Il est rare que soit donnée à connaître et surtout à voir sur les écrans une Suisse pluriculturelle et surtout une Suisse des banlieues et des grands ensembles.

Encore une des qualités de la sélection de l’Arte KinoFestival : savoir mettre en valeur des cinéastes, très connus ou moins connus, peu importe, qui creusent le regard.

"Sami, Joe et moi", trois adolescentes remarquablement interprétées, trois destins hérités du passé de leurs parents, passé souvent douloureux, remis à plat par une société du regard, où rien ne passe inaperçu, mais où tout peut être ignoré.

Est-ce si différent de la situation dont les télévisions font quotidiennement le compte-rendu dans les pays voisins de la Suisse ? Autrement dit dans nos « banlieues » où se côtoient et s’affrontent les origines ethniques ou géographiques et les langues !

« Une Suisse au-dessus de tout soupçon », titrait Jean Ziegler en 1976.

La réalisatrice et actrice Karine Heberlein, quelques décennies plus tard, abandonne pour son premier long-métrage le terrain des banques et de la neutralité cher aux intellectuels critiques, celui des situations sociales et économiques privilégiées, pour lesquelles rien ne change vraiment, en dehors des communiqués de presse qui essaient de nuancer pour relativiser les privilèges persistants.

Elle réussit à nous attirer hors des beaux quartiers de Genève, de Berne ou de Lausanne, pour nous faire entrer dans les appartements et les cours, les petites usines et les commerces de quartiers où les barres d’immeubles sont certes bien propres, mais où les drames intimes ne sont pas très différents de ceux de la Seine Saint-Denis, des alentours de Lyon ou des quartiers Nord de Marseille, la violence extrême en moins.

Mais à part l’effort d’intégration où le Schweizerdeutsch recouvre, pour le moment de l’entrée dans la vie professionnelle, comme la cape qui rend invisible le magicien, l’italien mêlé de sarde ou de sicilien, l’espagnol mêlé d’andalous, le portugais cap-verdien ou le bosniaque extirpé du drame de l’éclatement des spécificités yougoslaves !

Sans parler des arrières plans religieux.



La violence ne passe pas par les incendies.
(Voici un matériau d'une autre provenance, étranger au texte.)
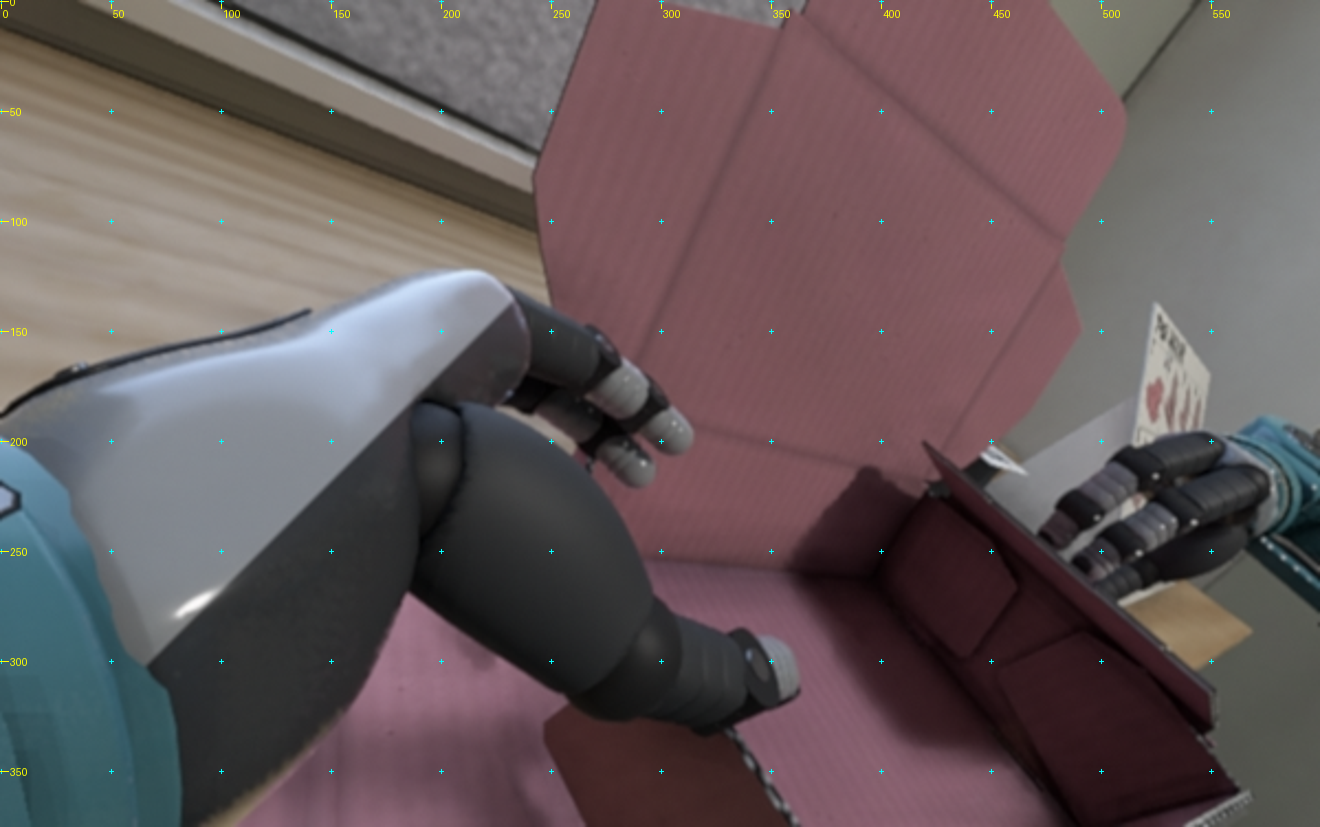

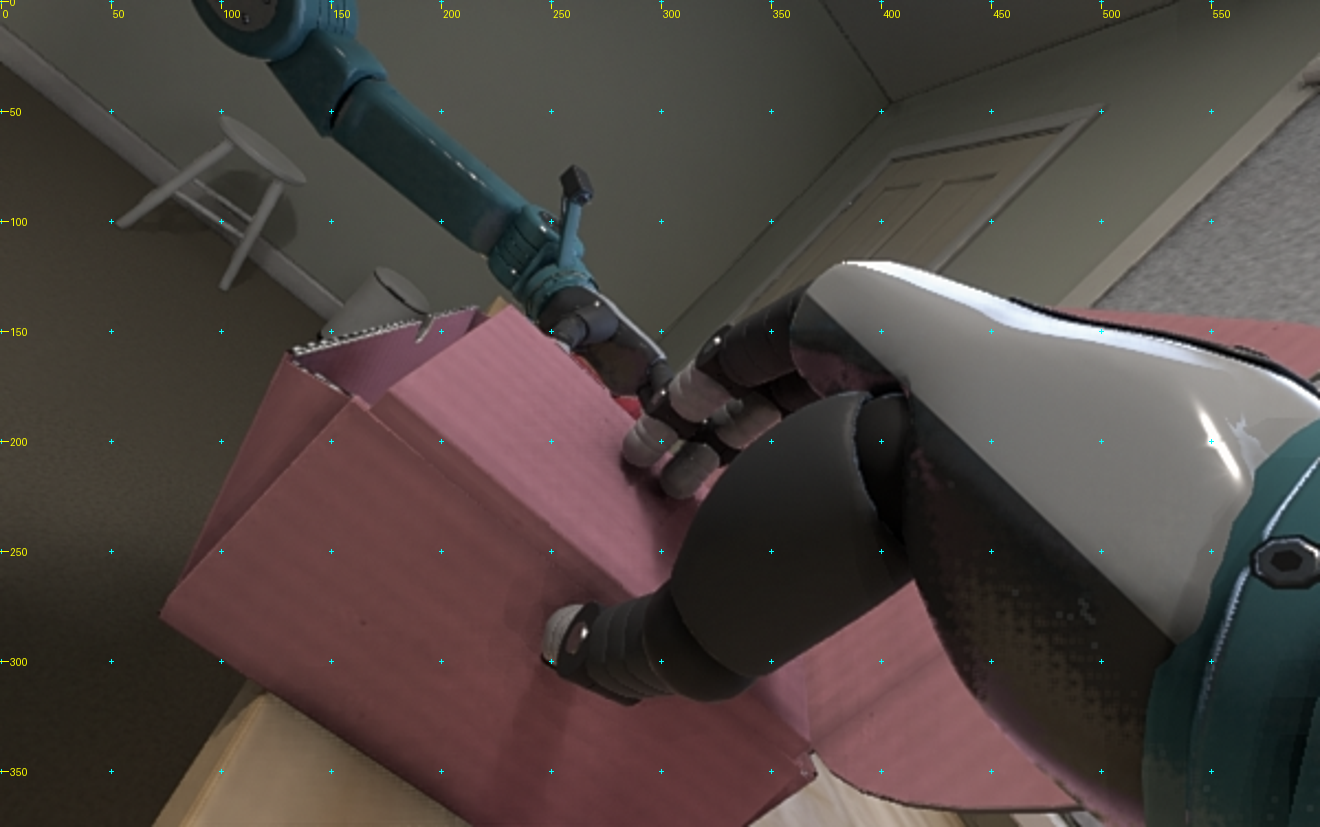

Elle passe par les contraintes sociales et historiques. Mais aussi par la contrainte des corps, harcèlement au travail, allant jusqu’au viol et à la vengeance en retour !

Elle se trouve dans les têtes résignées des parents qui ont réussi à quitter des enfers ordinaires pour s’immerger dans des paradis illusoires ou tout simplement inatteignables. Hors d’atteinte même aux meilleurs passeports en règle et aux certificats de nationalité accordés par les « faiseurs de Suisses ».

Le film nous piège au sortir de l’école, quand la vie va s’offrir : vacances, petits ou grands boulots, amours dangereuses avec pour horizon le recrutement islamique et l'ordinaire de la garde des frères et soeurs, de  ceux qui ne sont pas encore sortis de l’école.

Le Festival du film de Zürich résume bien la situation :

« Sami, Joe et Leyla – une clique de filles inséparables. La fin de leur scolarité aurait dû signer le début d’un été palpitant, mais c’était sans compter les problèmes familiaux de chacune. Sami souffre de la sévérité de ses parents et d’un frère dominateur. Joe doit s’occuper jour et nuit de ses frères et sœurs, tandis que sa mère, célibataire, accumule les heures supplémentaires. Quant à Leyla, elle commence, nerveuse, son apprentissage dans une grande cuisine. Dans cette période riche en changements, leur amitié semble leur seule ancre mais sera mise à rude épreuve face aux divers événements qui vont les bouleverser. »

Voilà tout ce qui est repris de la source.